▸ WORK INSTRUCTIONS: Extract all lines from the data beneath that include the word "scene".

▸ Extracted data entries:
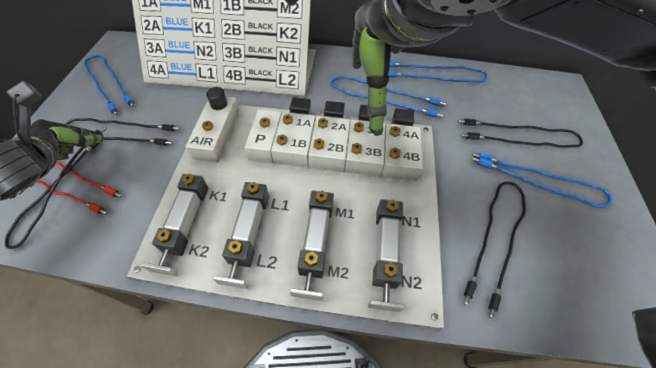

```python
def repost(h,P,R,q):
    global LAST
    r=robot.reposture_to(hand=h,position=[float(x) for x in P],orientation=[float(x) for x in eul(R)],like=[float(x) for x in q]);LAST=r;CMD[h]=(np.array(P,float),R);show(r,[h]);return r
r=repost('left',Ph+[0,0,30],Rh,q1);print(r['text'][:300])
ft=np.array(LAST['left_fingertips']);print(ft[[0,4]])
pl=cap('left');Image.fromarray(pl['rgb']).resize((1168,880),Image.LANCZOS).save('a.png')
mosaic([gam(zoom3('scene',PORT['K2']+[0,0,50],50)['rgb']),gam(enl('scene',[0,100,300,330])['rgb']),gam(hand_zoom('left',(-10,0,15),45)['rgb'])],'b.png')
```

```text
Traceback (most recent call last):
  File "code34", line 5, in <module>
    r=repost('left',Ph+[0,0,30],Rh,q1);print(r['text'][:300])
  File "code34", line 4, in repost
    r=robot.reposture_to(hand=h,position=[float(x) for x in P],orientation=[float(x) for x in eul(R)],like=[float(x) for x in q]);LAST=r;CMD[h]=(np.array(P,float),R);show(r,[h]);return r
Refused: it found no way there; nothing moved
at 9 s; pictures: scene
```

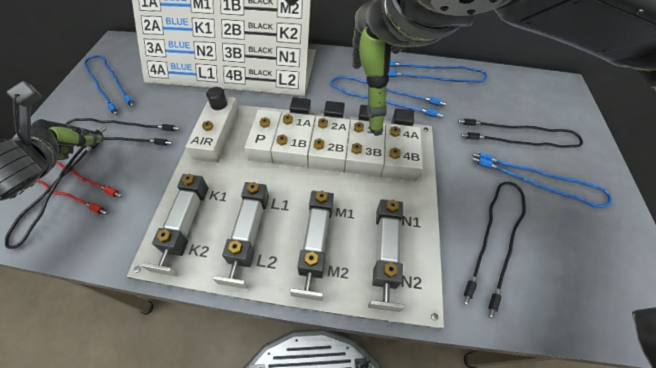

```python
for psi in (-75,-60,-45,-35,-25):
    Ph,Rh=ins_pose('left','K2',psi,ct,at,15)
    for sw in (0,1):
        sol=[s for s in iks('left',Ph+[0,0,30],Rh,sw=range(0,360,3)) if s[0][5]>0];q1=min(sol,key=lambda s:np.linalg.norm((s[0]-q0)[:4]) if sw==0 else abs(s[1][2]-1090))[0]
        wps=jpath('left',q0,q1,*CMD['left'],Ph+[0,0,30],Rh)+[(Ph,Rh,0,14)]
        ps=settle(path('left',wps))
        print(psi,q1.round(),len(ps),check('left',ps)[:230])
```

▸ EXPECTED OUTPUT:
mosaic([gam(zoom3('scene',PORT['K2']+[0,0,50],50)['rgb']),gam(enl('scene',[0,100,300,330])['rgb']),gam(hand_zoom('left',(-10,0,15),45)['rgb'])],'b.png')
at 9 s; pictures: scene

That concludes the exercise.